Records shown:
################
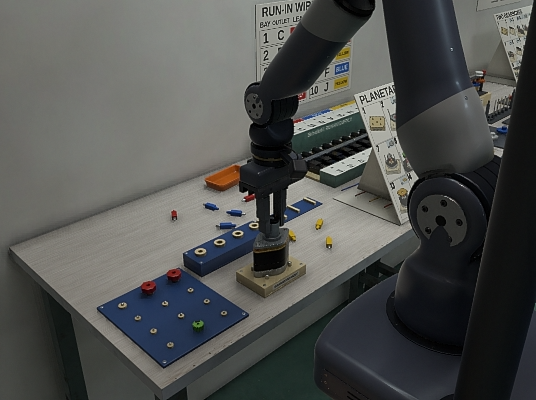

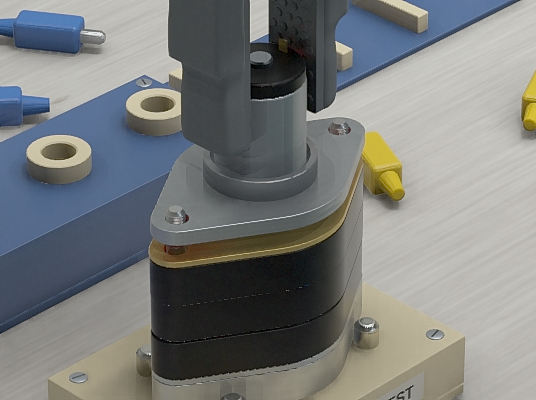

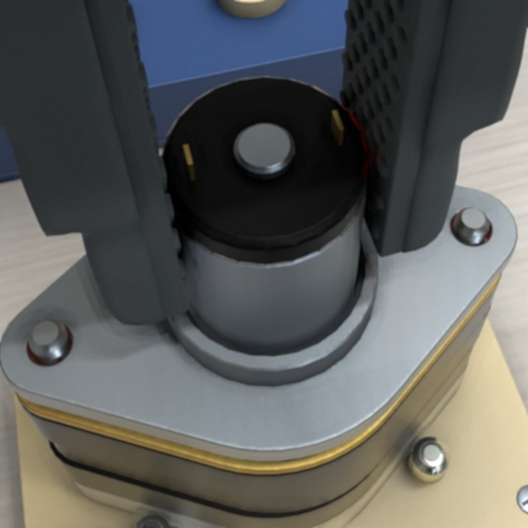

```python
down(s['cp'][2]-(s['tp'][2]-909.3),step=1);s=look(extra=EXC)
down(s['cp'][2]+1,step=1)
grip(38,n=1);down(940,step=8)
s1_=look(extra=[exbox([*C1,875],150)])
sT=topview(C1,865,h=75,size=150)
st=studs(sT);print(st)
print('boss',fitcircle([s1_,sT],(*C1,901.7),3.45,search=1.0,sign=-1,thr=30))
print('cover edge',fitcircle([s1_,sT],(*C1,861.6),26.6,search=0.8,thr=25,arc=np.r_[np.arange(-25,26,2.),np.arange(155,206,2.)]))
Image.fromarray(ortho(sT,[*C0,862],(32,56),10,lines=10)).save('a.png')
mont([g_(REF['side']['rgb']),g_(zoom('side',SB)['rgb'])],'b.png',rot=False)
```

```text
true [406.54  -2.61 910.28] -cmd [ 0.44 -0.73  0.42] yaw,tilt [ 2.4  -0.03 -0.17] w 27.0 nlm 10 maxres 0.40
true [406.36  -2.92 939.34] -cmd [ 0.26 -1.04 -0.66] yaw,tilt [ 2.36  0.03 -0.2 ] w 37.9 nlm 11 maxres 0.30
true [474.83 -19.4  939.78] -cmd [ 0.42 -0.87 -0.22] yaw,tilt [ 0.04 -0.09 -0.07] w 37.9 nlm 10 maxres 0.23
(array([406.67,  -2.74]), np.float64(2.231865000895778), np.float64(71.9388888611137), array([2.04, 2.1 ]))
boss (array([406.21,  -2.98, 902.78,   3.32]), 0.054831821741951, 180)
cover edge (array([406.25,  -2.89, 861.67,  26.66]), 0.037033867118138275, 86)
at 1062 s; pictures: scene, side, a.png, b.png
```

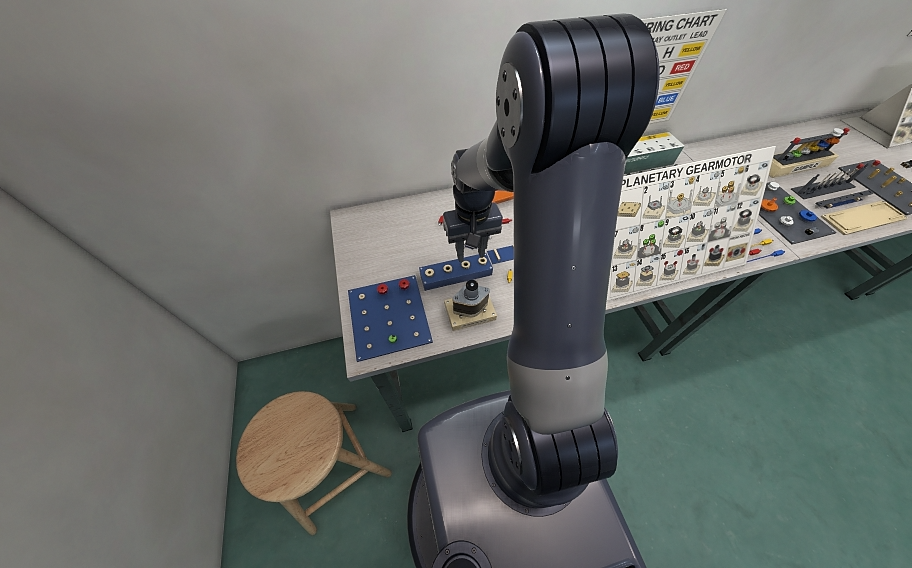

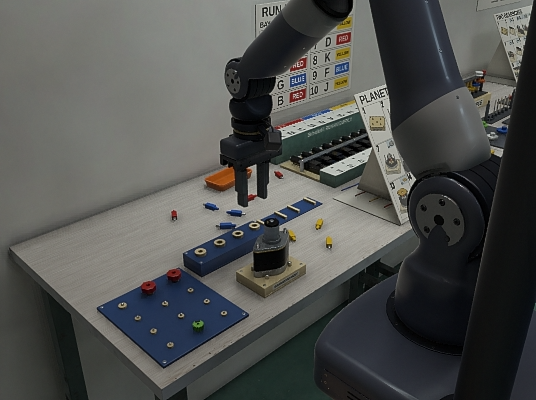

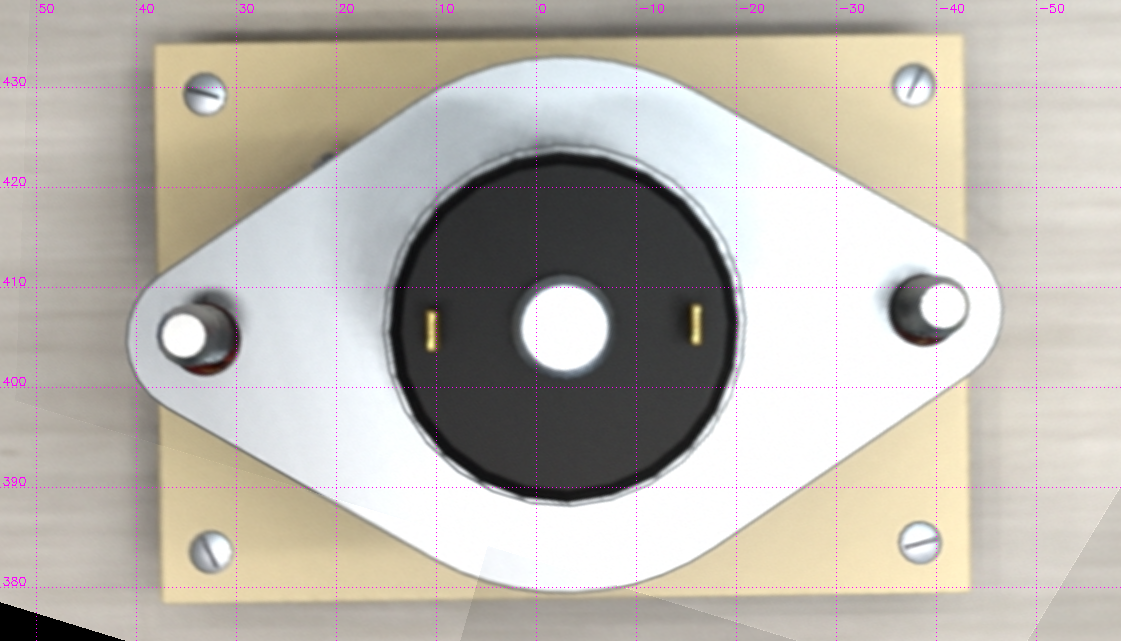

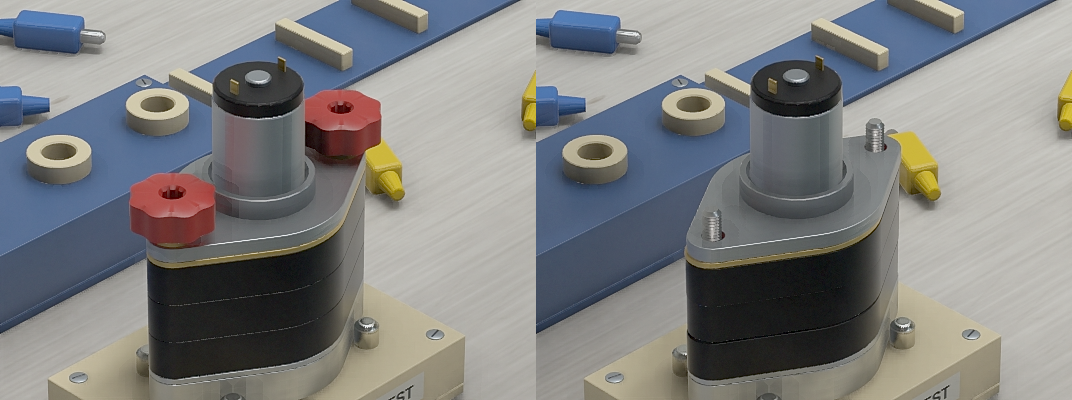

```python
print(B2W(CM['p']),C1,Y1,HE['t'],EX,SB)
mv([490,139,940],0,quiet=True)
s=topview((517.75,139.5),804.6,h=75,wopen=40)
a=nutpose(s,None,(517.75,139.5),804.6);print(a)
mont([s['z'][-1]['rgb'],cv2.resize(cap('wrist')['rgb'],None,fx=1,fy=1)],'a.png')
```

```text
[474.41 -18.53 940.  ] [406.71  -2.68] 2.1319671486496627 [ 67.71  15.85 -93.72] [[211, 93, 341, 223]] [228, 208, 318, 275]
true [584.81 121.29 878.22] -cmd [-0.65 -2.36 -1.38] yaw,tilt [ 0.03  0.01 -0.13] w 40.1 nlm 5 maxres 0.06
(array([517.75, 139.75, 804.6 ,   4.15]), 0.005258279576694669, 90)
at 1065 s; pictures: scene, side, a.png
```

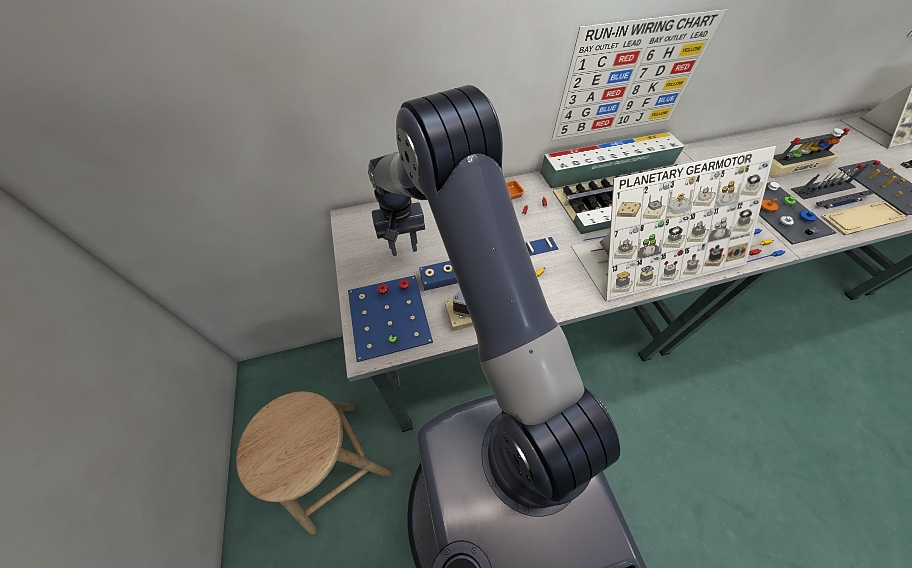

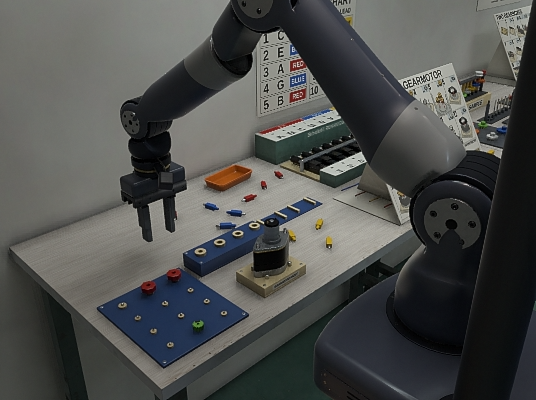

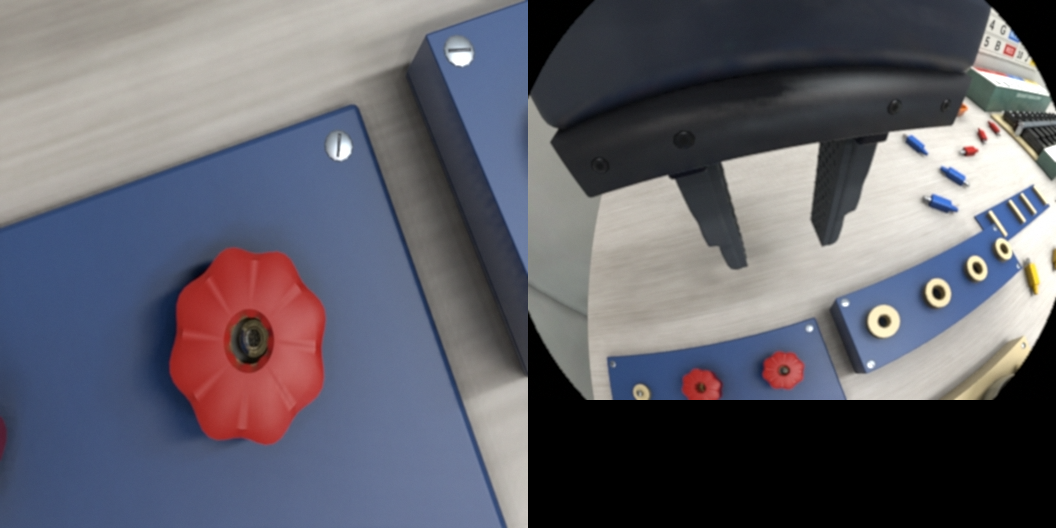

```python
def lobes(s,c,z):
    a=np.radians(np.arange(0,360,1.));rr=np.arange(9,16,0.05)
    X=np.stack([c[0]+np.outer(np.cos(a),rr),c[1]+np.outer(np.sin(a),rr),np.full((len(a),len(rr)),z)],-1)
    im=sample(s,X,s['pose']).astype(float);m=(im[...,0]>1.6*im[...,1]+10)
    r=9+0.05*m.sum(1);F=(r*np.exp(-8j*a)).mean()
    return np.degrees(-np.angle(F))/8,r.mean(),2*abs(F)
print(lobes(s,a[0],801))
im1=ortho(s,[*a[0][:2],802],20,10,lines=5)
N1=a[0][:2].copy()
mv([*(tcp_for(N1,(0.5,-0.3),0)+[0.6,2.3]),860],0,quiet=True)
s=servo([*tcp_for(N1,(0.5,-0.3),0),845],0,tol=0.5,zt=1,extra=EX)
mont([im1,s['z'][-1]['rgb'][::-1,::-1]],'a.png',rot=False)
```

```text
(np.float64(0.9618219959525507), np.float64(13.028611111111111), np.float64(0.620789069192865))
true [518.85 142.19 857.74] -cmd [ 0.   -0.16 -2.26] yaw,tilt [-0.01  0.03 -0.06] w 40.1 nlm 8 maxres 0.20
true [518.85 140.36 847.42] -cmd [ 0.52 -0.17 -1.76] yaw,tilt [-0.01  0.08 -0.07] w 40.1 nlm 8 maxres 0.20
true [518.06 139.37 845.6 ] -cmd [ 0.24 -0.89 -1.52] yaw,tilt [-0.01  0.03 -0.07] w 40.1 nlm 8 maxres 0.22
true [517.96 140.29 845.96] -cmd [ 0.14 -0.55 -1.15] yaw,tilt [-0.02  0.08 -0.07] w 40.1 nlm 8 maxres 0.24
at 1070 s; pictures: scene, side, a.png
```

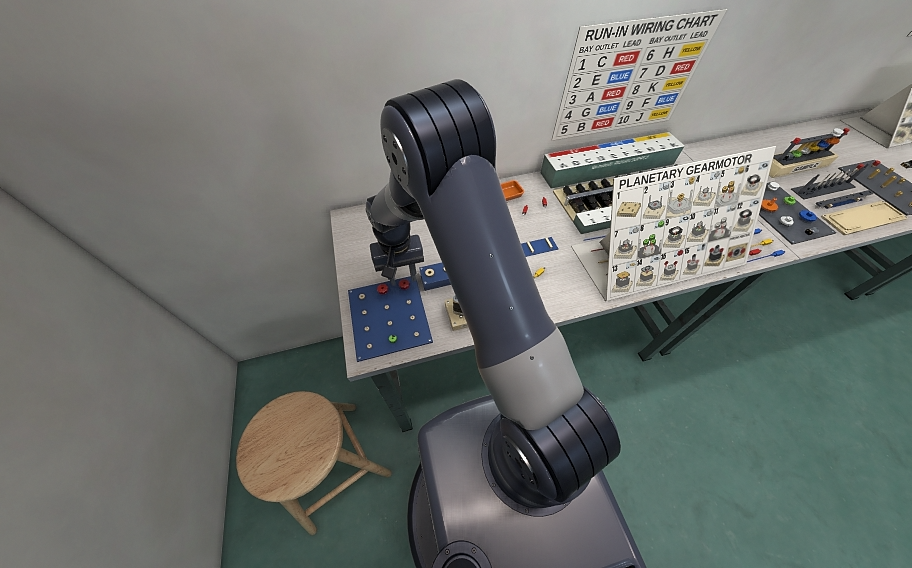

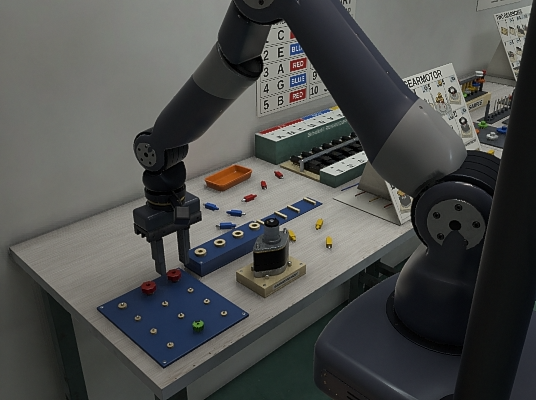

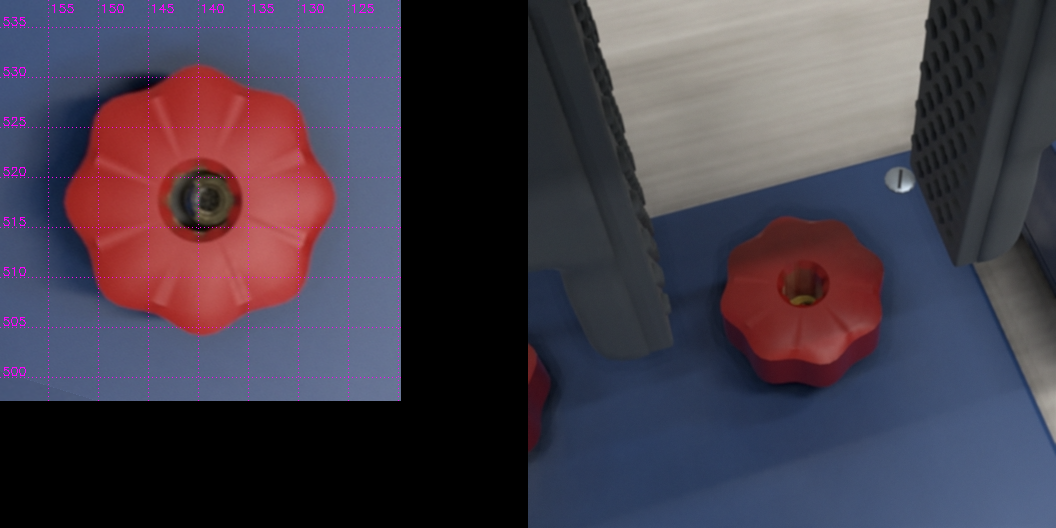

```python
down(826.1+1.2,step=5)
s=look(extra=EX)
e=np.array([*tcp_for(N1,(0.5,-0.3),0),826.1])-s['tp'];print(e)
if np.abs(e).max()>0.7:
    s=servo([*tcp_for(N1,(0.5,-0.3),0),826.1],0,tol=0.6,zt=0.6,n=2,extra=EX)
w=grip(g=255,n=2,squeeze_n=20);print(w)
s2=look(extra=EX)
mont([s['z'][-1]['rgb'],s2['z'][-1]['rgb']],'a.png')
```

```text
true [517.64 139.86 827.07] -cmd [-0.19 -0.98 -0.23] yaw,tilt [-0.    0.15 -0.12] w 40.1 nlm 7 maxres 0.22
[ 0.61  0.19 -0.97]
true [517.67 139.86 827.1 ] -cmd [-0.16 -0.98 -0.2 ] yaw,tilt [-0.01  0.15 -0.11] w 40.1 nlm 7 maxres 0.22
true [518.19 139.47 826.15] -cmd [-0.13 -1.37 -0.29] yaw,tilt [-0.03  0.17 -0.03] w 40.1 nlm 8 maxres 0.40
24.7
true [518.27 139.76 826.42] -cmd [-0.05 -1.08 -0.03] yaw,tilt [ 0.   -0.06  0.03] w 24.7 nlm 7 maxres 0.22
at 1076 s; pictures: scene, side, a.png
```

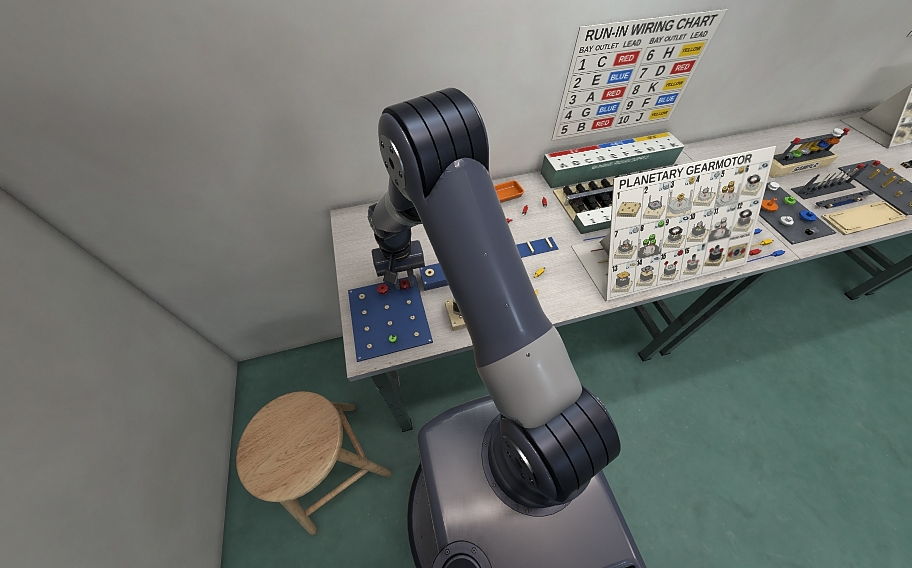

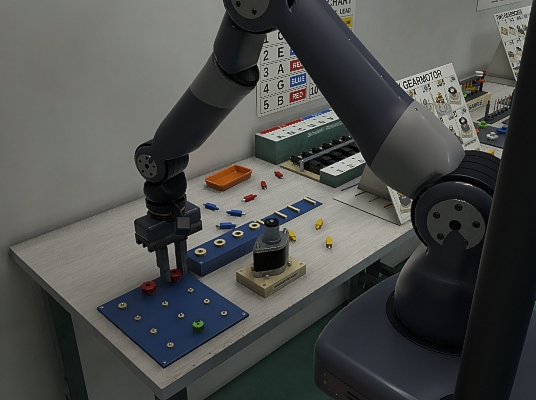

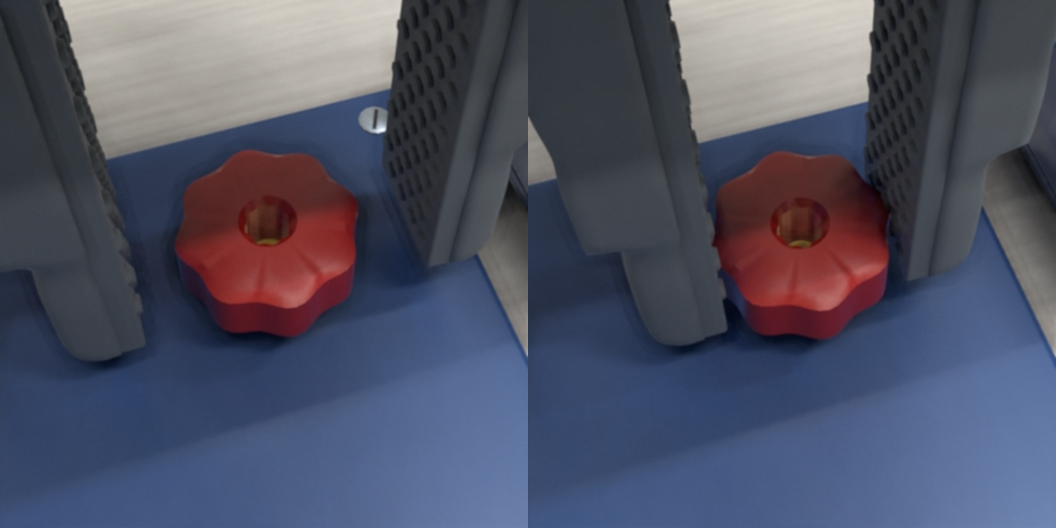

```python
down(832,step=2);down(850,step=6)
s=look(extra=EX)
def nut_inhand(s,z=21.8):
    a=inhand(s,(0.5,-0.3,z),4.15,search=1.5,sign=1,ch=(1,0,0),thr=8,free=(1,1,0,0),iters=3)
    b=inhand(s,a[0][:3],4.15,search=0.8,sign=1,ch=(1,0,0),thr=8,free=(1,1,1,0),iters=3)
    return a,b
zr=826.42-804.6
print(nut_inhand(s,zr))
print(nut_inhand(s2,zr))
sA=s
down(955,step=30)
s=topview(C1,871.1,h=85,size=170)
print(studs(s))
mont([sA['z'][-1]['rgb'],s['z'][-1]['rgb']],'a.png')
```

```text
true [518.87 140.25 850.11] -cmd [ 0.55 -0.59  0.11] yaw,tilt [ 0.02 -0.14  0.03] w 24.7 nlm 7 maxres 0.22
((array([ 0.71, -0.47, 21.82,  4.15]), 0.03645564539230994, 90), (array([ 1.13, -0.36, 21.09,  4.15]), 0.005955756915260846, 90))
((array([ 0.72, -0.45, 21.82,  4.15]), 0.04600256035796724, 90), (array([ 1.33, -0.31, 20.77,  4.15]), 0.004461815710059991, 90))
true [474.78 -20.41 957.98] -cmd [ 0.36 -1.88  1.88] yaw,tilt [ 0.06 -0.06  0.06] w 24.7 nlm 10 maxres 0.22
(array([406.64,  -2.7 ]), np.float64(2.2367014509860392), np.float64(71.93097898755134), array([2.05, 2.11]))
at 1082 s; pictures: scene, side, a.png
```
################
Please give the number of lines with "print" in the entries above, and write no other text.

11